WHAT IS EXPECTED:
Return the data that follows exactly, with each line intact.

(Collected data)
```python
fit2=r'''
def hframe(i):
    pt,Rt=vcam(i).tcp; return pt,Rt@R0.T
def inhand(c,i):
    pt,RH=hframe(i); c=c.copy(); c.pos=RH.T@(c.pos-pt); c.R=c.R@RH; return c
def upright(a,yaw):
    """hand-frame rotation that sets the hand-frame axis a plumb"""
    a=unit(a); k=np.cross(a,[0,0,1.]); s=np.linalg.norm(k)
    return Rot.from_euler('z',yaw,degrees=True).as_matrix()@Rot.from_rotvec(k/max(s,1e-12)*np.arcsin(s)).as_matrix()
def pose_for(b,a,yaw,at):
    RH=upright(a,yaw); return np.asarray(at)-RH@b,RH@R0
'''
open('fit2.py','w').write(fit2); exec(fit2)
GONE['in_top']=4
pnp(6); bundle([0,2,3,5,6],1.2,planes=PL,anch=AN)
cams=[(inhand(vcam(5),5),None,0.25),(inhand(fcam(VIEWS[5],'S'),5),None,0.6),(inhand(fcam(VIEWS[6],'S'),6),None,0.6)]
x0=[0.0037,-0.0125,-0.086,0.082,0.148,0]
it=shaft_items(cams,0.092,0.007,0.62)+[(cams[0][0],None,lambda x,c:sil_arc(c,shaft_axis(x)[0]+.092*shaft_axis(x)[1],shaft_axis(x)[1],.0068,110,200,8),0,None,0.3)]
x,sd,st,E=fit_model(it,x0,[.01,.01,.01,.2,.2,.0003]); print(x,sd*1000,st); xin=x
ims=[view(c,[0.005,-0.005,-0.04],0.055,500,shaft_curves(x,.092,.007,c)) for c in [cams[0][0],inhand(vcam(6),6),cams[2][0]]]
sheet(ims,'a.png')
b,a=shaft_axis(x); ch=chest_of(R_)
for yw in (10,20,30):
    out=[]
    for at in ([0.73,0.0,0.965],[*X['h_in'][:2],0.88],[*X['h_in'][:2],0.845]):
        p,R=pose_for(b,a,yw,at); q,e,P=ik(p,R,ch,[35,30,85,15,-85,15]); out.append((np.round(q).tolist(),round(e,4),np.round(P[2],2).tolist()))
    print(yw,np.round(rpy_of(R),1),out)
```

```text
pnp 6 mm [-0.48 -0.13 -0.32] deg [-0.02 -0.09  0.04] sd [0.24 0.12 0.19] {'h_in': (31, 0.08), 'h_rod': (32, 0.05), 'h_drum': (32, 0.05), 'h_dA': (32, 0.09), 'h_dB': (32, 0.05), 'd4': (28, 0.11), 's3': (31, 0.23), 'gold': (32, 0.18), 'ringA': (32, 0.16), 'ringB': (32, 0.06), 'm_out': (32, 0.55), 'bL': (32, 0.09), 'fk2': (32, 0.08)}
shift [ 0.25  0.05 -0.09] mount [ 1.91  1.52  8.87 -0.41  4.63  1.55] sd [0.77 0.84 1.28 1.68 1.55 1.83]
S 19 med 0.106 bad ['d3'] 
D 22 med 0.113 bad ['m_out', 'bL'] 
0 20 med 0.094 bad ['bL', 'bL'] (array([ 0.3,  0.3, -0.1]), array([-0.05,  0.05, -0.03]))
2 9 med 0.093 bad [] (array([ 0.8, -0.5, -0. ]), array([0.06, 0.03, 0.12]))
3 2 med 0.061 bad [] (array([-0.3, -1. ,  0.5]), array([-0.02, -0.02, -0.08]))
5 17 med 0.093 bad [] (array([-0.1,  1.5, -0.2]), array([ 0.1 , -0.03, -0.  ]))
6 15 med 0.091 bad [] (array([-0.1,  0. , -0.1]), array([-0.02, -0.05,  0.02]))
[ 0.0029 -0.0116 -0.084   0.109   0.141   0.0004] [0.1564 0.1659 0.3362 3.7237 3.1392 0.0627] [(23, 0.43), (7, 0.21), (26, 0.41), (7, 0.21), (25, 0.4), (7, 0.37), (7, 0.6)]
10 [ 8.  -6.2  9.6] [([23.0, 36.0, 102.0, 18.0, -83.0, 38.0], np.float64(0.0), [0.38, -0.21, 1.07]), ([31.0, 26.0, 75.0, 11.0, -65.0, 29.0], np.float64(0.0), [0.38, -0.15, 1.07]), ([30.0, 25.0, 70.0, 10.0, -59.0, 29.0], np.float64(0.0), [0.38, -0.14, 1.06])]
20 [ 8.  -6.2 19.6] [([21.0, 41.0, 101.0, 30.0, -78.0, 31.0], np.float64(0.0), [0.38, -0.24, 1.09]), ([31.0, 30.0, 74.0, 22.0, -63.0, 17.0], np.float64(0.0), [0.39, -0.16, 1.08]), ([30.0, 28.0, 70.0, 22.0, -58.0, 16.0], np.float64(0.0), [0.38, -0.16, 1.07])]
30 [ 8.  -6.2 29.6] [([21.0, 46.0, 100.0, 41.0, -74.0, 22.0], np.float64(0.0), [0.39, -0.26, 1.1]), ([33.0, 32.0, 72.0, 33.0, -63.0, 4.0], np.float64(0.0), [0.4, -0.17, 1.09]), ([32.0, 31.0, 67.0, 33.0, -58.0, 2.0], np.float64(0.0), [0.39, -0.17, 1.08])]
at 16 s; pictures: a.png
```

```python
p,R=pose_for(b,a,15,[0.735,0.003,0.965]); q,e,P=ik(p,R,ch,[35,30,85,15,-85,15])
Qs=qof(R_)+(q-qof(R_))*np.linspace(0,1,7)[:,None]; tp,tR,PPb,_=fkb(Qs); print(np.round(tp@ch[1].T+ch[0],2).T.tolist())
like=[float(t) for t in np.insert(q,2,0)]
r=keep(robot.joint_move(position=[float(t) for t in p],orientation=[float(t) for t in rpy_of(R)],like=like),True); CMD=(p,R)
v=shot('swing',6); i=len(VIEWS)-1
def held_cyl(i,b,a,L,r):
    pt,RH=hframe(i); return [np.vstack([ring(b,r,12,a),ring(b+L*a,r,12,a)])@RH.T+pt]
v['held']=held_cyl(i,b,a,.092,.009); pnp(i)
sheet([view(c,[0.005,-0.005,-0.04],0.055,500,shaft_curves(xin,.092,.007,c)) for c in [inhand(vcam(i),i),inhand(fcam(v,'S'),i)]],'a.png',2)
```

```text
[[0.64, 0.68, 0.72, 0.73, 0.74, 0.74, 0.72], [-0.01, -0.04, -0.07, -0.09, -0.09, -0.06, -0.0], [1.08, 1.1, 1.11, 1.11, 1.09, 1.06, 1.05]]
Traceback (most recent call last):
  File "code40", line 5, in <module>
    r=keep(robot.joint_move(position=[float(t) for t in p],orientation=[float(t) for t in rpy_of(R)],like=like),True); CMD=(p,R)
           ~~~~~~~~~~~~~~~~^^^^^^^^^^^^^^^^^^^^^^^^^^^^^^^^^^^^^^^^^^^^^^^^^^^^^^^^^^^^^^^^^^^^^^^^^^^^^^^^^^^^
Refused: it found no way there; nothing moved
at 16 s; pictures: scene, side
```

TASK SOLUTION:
```python
fit2=r'''
def hframe(i):
    pt,Rt=vcam(i).tcp; return pt,Rt@R0.T
def inhand(c,i):
    pt,RH=hframe(i); c=c.copy(); c.pos=RH.T@(c.pos-pt); c.R=c.R@RH; return c
def upright(a,yaw):
    """hand-frame rotation that sets the hand-frame axis a plumb"""
    a=unit(a); k=np.cross(a,[0,0,1.]); s=np.linalg.norm(k)
    return Rot.from_euler('z',yaw,degrees=True).as_matrix()@Rot.from_rotvec(k/max(s,1e-12)*np.arcsin(s)).as_matrix()
def pose_for(b,a,yaw,at):
    RH=upright(a,yaw); return np.asarray(at)-RH@b,RH@R0
'''
open('fit2.py','w').write(fit2); exec(fit2)
GONE['in_top']=4
pnp(6); bundle([0,2,3,5,6],1.2,planes=PL,anch=AN)
cams=[(inhand(vcam(5),5),None,0.25),(inhand(fcam(VIEWS[5],'S'),5),None,0.6),(inhand(fcam(VIEWS[6],'S'),6),None,0.6)]
x0=[0.0037,-0.0125,-0.086,0.082,0.148,0]
it=shaft_items(cams,0.092,0.007,0.62)+[(cams[0][0],None,lambda x,c:sil_arc(c,shaft_axis(x)[0]+.092*shaft_axis(x)[1],shaft_axis(x)[1],.0068,110,200,8),0,None,0.3)]
x,sd,st,E=fit_model(it,x0,[.01,.01,.01,.2,.2,.0003]); print(x,sd*1000,st); xin=x
ims=[view(c,[0.005,-0.005,-0.04],0.055,500,shaft_curves(x,.092,.007,c)) for c in [cams[0][0],inhand(vcam(6),6),cams[2][0]]]
sheet(ims,'a.png')
b,a=shaft_axis(x); ch=chest_of(R_)
for yw in (10,20,30):
    out=[]
    for at in ([0.73,0.0,0.965],[*X['h_in'][:2],0.88],[*X['h_in'][:2],0.845]):
        p,R=pose_for(b,a,yw,at); q,e,P=ik(p,R,ch,[35,30,85,15,-85,15]); out.append((np.round(q).tolist(),round(e,4),np.round(P[2],2).tolist()))
    print(yw,np.round(rpy_of(R),1),out)
```

```text
pnp 6 mm [-0.48 -0.13 -0.32] deg [-0.02 -0.09  0.04] sd [0.24 0.12 0.19] {'h_in': (31, 0.08), 'h_rod': (32, 0.05), 'h_drum': (32, 0.05), 'h_dA': (32, 0.09), 'h_dB': (32, 0.05), 'd4': (28, 0.11), 's3': (31, 0.23), 'gold': (32, 0.18), 'ringA': (32, 0.16), 'ringB': (32, 0.06), 'm_out': (32, 0.55), 'bL': (32, 0.09), 'fk2': (32, 0.08)}
shift [ 0.25  0.05 -0.09] mount [ 1.91  1.52  8.87 -0.41  4.63  1.55] sd [0.77 0.84 1.28 1.68 1.55 1.83]
S 19 med 0.106 bad ['d3'] 
D 22 med 0.113 bad ['m_out', 'bL'] 
0 20 med 0.094 bad ['bL', 'bL'] (array([ 0.3,  0.3, -0.1]), array([-0.05,  0.05, -0.03]))
2 9 med 0.093 bad [] (array([ 0.8, -0.5, -0. ]), array([0.06, 0.03, 0.12]))
3 2 med 0.061 bad [] (array([-0.3, -1. ,  0.5]), array([-0.02, -0.02, -0.08]))
5 17 med 0.093 bad [] (array([-0.1,  1.5, -0.2]), array([ 0.1 , -0.03, -0.  ]))
6 15 med 0.091 bad [] (array([-0.1,  0. , -0.1]), array([-0.02, -0.05,  0.02]))
[ 0.0029 -0.0116 -0.084   0.109   0.141   0.0004] [0.1564 0.1659 0.3362 3.7237 3.1392 0.0627] [(23, 0.43), (7, 0.21), (26, 0.41), (7, 0.21), (25, 0.4), (7, 0.37), (7, 0.6)]
10 [ 8.  -6.2  9.6] [([23.0, 36.0, 102.0, 18.0, -83.0, 38.0], np.float64(0.0), [0.38, -0.21, 1.07]), ([31.0, 26.0, 75.0, 11.0, -65.0, 29.0], np.float64(0.0), [0.38, -0.15, 1.07]), ([30.0, 25.0, 70.0, 10.0, -59.0, 29.0], np.float64(0.0), [0.38, -0.14, 1.06])]
20 [ 8.  -6.2 19.6] [([21.0, 41.0, 101.0, 30.0, -78.0, 31.0], np.float64(0.0), [0.38, -0.24, 1.09]), ([31.0, 30.0, 74.0, 22.0, -63.0, 17.0], np.float64(0.0), [0.39, -0.16, 1.08]), ([30.0, 28.0, 70.0, 22.0, -58.0, 16.0], np.float64(0.0), [0.38, -0.16, 1.07])]
30 [ 8.  -6.2 29.6] [([21.0, 46.0, 100.0, 41.0, -74.0, 22.0], np.float64(0.0), [0.39, -0.26, 1.1]), ([33.0, 32.0, 72.0, 33.0, -63.0, 4.0], np.float64(0.0), [0.4, -0.17, 1.09]), ([32.0, 31.0, 67.0, 33.0, -58.0, 2.0], np.float64(0.0), [0.39, -0.17, 1.08])]
at 16 s; pictures: a.png
```

```python
p,R=pose_for(b,a,15,[0.735,0.003,0.965]); q,e,P=ik(p,R,ch,[35,30,85,15,-85,15])
Qs=qof(R_)+(q-qof(R_))*np.linspace(0,1,7)[:,None]; tp,tR,PPb,_=fkb(Qs); print(np.round(tp@ch[1].T+ch[0],2).T.tolist())
like=[float(t) for t in np.insert(q,2,0)]
r=keep(robot.joint_move(position=[float(t) for t in p],orientation=[float(t) for t in rpy_of(R)],like=like),True); CMD=(p,R)
v=shot('swing',6); i=len(VIEWS)-1
def held_cyl(i,b,a,L,r):
    pt,RH=hframe(i); return [np.vstack([ring(b,r,12,a),ring(b+L*a,r,12,a)])@RH.T+pt]
v['held']=held_cyl(i,b,a,.092,.009); pnp(i)
sheet([view(c,[0.005,-0.005,-0.04],0.055,500,shaft_curves(xin,.092,.007,c)) for c in [inhand(vcam(i),i),inhand(fcam(v,'S'),i)]],'a.png',2)
```

```text
[[0.64, 0.68, 0.72, 0.73, 0.74, 0.74, 0.72], [-0.01, -0.04, -0.07, -0.09, -0.09, -0.06, -0.0], [1.08, 1.1, 1.11, 1.11, 1.09, 1.06, 1.05]]
Traceback (most recent call last):
  File "code40", line 5, in <module>
    r=keep(robot.joint_move(position=[float(t) for t in p],orientation=[float(t) for t in rpy_of(R)],like=like),True); CMD=(p,R)
           ~~~~~~~~~~~~~~~~^^^^^^^^^^^^^^^^^^^^^^^^^^^^^^^^^^^^^^^^^^^^^^^^^^^^^^^^^^^^^^^^^^^^^^^^^^^^^^^^^^^^
Refused: it found no way there; nothing moved
at 16 s; pictures: scene, side
```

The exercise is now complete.